I cannot thank you enough for this post. Thank you for always being so open and raw, it’s a beautiful thing ? This too shall pass, friend.
Also, as a person with high anxiety, I don’t deal with change well either. We have been excitingly on the house hunt for a few months and we found out this week that we got one we really wanted. Now, I’m freaking out about leaving our first house and all the renovations we did here, even though I know this next house is right. I read this at just the right time. Thank you thank you thank you ?
This. Exactly this. I feel this way sometimes daily. I don’t blog near as often as I should because quite honestly, I still don’t even really have one “blog worthy” space in my home. Because, like you, I bounce around and try to tackle something I CAN at that moment. It’s so hard living in a fixer upper. I get depressed as well and I feel like my life is one huge ball of mess and clutter. I’ve gotten rid of so many things I loved for the sake of space and my sanity. Sending you love and hugs and wish we lived close enough to grab a coffee and junk once a week for a nice break!
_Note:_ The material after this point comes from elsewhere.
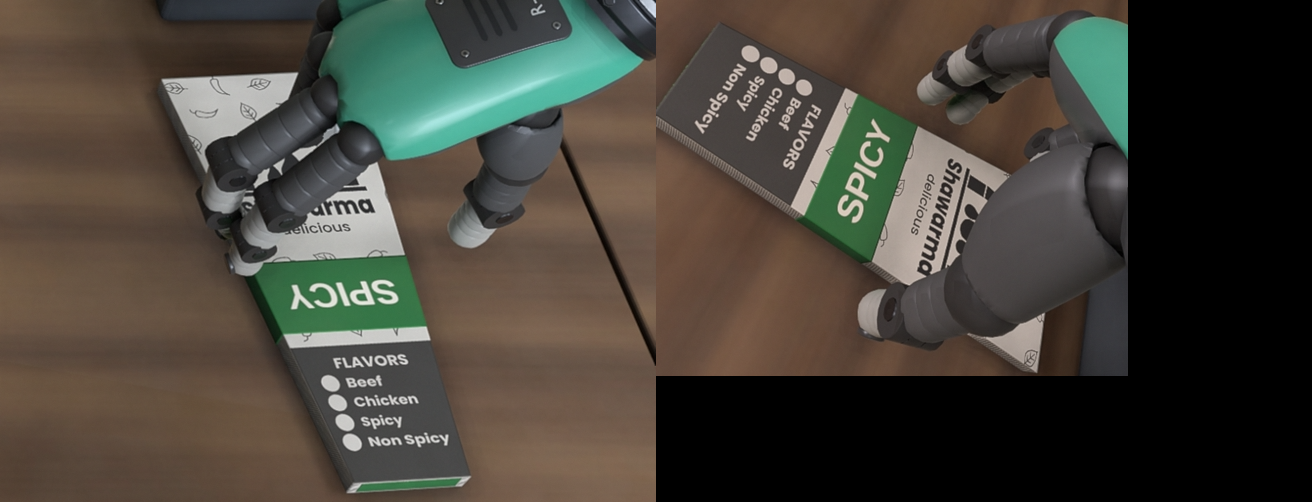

Love your blog and your style. When you are in the middle of a fixer upper you need to breath and remember that you are doing this because you like taking something that others view as a wreck and making it your kind of beautiful cozy home. You can’t expect perfection because you wouldn’t like it.!!! Enjoy the process -change your mind – move furniture – you are not on a timetable – you have a lifetime!!! Try to relax snd enjoy every chaotic, crazy minute – you won’t get that minute again. Everything always comes right my friend!!
So burnout is a real thing and I hate to tell you it doesn’t end. I’m a 56 year old who manages to get a fair amount done but always feel like I’m failing in some aspect. A couple years ago I was diagnosed with a lung condition that quite frankly some days kicks my butt. I too have a big event coming up at my house too, my first ever Thanksgiving with the whole family. I have been trying to finish projects so my house will look awesome, but I’m running out of time. Now I have messes everywhere, so I have asked for help. My mom and cousin are both going to help me and I am thankful for that. I think as women we strive for perfection that is sometimes unrealistic. Your house is beautiful and an inspiration, but I understand the feelings you are having. ( my kitchen was torn up for only 2 months can’t imagine longer). Give yourself a free day, go picking, to a favorite shop, or just a long drive and enjoy the scenery. It will help to step away for a day.
Oh, and for your pine floors….good old Johnson Paste wax. It takes some work but they will look amazing!
Thank you for being so transparent…it’s why you’re my favorite blogger. Thanks for the encouragement and beautiful inspirations. You are a blessing.